L'esperienza di Lemon evidenzia un cambiamento nei comportamenti degli utenti in una delle maggiori economie dell'America Latina, e vi sono segnali che i mercati emergenti stiano iniziando a seguire la stessa tendenza.

I dati di Artemis mostrano che il numero di utenti giornalieri su Binance Smart Chain è passato da circa 318.000 a giugno 2024 a 1,56 milioni a luglio 2026, mentre gli utenti giornalieri su Tron sono aumentati del 44% fino a circa 908.000. Queste blockchain sono apprezzate dagli utenti quotidiani di stablecoin per le commissioni contenute.

"Sembra più un utilizzo in espansione a livello globale e nei mercati emergenti che una migrazione specificamente europea, e nei dati on-chain non c'è una chiara discontinuità in corrispondenza della MiCA", afferma Weseley.

Questo non significa che la MiCA sia irrilevante: sta certamente cambiando quali stablecoin le piattaforme europee regolamentate possono offrire e sta ridisegnando il mercato degli stablecoin all'interno del blocco. Tether ha dichiarato che l'Europa rappresenta solo una piccola quota dei suoi utenti, con la crescita concentrata nei mercati emergenti.

Maksym Sakharov, amministratore delegato e cofondatore di WeFi, azienda di infrastruttura finanziaria crypto, afferma che la regolamentazione sta cambiando principalmente il modo in cui gli utenti accedono agli stablecoin in dollari, anziché eliminare la domanda sottostante — che si tratti di trading, pagamenti o trasferimenti transfrontalieri.

"Gli utenti non scelgono uno stablecoin solo perché è disponibile su una piattaforma regolamentata. Lo scelgono perché le controparti lo utilizzano, la liquidità è profonda e funziona in molti mercati", dichiara a Magazine.

Per alcune piattaforme, il cambiamento è iniziato ben prima della scadenza fissata dalla MiCA. Erald Ghoos, amministratore delegato di OKX Europe, afferma che OKX non offre USDT agli utenti europei da circa due anni, quindi l'ultima scadenza della MiCA non ha comportato differenze sostanziali.

Le alternative europee hanno un problema con il dollaro

Forse la questione più rilevante in Europa è cosa adotteranno invece gli utenti europei. Gli stablecoin denominati in dollari godono di un vantaggio considerevole, dato che il mercato crypto ha sempre considerato il dollaro il proprio principale punto di riferimento.

Sebbene Ghoos non si aspetti un cambiamento a livello globale nel breve periodo, afferma che l'interesse istituzionale verso gli stablecoin denominati in euro sta crescendo.

"Ciò che stiamo osservando da parte degli attori istituzionali è un interesse a creare più stablecoin denominati in EUR, un fenomeno da seguire nel suo sviluppo", afferma.

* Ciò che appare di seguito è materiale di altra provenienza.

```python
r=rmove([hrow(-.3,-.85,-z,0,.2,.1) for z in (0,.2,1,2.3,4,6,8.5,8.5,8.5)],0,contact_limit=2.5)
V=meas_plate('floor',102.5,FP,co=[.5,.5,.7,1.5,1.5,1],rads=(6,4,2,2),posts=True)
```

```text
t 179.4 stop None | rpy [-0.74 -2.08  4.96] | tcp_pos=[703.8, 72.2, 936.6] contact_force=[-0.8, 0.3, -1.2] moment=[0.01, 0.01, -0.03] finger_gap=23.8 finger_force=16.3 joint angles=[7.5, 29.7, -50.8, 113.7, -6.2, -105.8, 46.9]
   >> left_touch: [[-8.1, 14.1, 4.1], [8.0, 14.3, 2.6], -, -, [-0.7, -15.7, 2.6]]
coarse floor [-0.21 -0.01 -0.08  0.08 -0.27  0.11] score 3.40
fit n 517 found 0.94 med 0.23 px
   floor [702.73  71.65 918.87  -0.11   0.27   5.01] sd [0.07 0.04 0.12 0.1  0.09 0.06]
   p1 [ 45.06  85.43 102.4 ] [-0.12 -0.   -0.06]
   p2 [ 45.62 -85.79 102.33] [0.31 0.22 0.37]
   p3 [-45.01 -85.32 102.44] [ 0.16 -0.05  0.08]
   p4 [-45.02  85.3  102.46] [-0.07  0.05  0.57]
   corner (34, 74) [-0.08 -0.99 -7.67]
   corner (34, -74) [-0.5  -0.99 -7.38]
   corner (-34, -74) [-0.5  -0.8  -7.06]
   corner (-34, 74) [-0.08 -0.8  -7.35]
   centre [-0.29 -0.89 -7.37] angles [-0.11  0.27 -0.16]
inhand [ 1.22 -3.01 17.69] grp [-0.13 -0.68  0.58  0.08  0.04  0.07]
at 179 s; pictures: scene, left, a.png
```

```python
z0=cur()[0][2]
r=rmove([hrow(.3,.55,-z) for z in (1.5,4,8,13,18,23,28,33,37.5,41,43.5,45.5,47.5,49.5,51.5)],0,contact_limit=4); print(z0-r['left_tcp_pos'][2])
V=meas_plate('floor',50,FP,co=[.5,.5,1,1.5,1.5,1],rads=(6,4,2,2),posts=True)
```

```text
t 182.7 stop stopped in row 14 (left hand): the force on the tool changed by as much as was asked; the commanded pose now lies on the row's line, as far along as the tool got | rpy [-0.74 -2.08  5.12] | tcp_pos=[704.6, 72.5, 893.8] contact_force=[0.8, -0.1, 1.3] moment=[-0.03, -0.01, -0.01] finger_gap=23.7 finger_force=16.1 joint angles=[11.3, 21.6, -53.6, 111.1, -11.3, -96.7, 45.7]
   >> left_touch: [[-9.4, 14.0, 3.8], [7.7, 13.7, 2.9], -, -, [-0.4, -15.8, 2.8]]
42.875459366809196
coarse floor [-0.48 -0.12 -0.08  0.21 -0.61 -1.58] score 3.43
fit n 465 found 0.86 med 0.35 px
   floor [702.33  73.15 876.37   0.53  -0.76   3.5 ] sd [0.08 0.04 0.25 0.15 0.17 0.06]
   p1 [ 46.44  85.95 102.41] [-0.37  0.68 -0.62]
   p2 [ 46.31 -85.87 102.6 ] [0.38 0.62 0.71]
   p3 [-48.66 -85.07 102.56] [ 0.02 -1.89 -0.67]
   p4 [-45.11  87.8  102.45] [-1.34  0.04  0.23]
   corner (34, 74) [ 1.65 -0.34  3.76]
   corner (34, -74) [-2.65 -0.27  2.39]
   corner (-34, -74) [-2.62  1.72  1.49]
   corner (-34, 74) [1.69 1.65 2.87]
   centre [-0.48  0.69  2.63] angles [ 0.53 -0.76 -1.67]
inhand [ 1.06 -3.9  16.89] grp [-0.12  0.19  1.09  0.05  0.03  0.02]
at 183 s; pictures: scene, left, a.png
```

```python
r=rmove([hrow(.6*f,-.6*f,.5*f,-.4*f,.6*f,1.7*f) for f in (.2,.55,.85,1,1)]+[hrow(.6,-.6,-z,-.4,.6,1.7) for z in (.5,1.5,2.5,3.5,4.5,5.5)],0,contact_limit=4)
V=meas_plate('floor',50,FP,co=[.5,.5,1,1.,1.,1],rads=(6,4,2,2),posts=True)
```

Per gli utenti retail, gli stablecoin denominati in euro potrebbero avere senso anche da un punto di vista pratico, eliminando dalle transazioni attriti aggiuntivi come la conversione valutaria. Alcune opzioni conformi sono già disponibili: Circle, il cui stablecoin in dollari USDC è rimasto quotato per gli utenti europei perché emesso da un'entità autorizzata dell'UE in Francia, emette anche uno stablecoin in euro conforme alla MiCA, EURC. Ma, se da un lato la MiCA può determinare quali prodotti siano disponibili attraverso i canali europei regolamentati, dall'altro non può cambiare il ruolo del dollaro nei mercati crypto globali.